Visto por muitos como um paladino idealista que desafia a ordem prevalecente e que não se deixa silenciar sob pressão, Omtzigt prefere manter os pés no chão.
"Não sou um messias mas penso que posso propor políticas realistas", tem afirmado este economista formado no Reino Unido e em Itália, antes de se virar para a política, confessando-se também admirado com o sucesso do seu pequeno partido e com a possibilidade de se tornar chefe do governo holandês.
A sua relutância em assumir o cargo liga-se à necessidade de preservar a sua energia, que o levou a evitar alguns debates durante a campanha, em favor de atividades de ginásio ou da arbitragem num clube de futebol de Enschede.
Sarah de Lange, professora de política na Universidade de Amsterdão, considera que a relutância de Omtzigt em assumir o poder é bem vista por um eleitorado cansado de anos sob Rutte, durante o qual se desenvolveu uma prática política pouco transparente e que quer um novo rumo.
A confiança dos holandeses no governo de Haia está em mínimos de 10 anos e Omtzigt emergiu como um antiRutte, visto pelos eleitores como de confiança e tenaz.
O centrista defende uma mistura de ideias progressistas e conservadoras.
Economicamente quer agravar os impostos sobre as fortunas, reforçar os direitos dos trabalhadores e aumentar o salário mínimo. É contudo apoiante de políticas de direita quanto à imigração e em questões éticas, como o aborto e os direitos de transgéneros.

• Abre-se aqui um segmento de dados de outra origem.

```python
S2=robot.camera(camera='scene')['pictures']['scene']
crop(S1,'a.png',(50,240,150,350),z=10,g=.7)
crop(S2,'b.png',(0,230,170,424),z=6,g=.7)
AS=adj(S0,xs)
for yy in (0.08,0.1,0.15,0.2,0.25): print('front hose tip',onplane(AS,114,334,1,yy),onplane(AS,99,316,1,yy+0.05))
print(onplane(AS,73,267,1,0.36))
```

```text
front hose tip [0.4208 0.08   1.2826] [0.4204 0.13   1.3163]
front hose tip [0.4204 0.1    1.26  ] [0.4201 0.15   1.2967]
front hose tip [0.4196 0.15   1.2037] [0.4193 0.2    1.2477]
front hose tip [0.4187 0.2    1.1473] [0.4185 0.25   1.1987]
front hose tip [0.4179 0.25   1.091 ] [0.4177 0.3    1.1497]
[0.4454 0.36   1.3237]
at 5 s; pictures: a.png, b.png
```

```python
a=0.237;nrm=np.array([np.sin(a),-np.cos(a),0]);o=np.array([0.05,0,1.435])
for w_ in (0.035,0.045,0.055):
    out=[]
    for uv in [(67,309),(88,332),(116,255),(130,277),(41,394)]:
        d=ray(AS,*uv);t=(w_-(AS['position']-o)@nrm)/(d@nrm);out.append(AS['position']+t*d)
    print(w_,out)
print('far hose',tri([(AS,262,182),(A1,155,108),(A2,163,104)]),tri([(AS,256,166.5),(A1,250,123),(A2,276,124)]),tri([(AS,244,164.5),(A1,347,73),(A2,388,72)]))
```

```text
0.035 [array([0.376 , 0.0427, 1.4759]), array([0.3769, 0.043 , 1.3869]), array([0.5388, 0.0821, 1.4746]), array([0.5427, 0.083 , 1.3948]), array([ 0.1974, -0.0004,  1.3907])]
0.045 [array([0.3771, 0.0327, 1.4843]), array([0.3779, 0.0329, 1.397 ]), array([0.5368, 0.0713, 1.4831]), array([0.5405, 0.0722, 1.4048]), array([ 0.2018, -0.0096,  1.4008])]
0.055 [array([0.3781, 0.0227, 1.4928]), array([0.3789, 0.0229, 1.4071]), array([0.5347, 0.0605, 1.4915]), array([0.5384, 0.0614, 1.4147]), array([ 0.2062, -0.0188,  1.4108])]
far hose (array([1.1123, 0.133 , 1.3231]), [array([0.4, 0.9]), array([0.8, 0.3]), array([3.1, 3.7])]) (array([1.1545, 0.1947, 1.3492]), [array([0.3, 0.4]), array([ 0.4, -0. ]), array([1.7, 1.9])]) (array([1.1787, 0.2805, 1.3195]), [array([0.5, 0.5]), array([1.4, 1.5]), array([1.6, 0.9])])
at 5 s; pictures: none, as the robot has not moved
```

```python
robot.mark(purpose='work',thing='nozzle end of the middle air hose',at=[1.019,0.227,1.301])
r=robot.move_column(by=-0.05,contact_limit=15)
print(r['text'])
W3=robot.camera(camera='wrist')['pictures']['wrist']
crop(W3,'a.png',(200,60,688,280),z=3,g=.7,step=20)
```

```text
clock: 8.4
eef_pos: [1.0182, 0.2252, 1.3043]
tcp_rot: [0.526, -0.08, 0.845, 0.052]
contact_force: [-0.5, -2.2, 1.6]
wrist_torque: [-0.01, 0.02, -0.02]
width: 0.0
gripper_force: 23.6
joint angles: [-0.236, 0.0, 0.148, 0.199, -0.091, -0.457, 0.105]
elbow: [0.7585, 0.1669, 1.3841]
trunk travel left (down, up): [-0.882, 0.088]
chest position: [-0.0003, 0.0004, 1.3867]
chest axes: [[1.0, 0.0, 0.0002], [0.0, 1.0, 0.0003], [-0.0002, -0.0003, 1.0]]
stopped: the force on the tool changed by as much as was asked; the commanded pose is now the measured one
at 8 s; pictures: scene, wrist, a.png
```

A sua principal promessa é a reforma do Estado através de um tribunal constitucional que vigie os políticos, e uma reforma eleitoral que introduza círculos uninominais nos quais os votantes elegem o seu representante diretamente em vez de listas nacionais. Quanto à Europa e depois de ter desempenhado cargos na Assembleia Parlamentar do Conselho da Europa, Omtzigt afirma-se a favor de uma cooperação europeia mas contra um aprofundamento da união.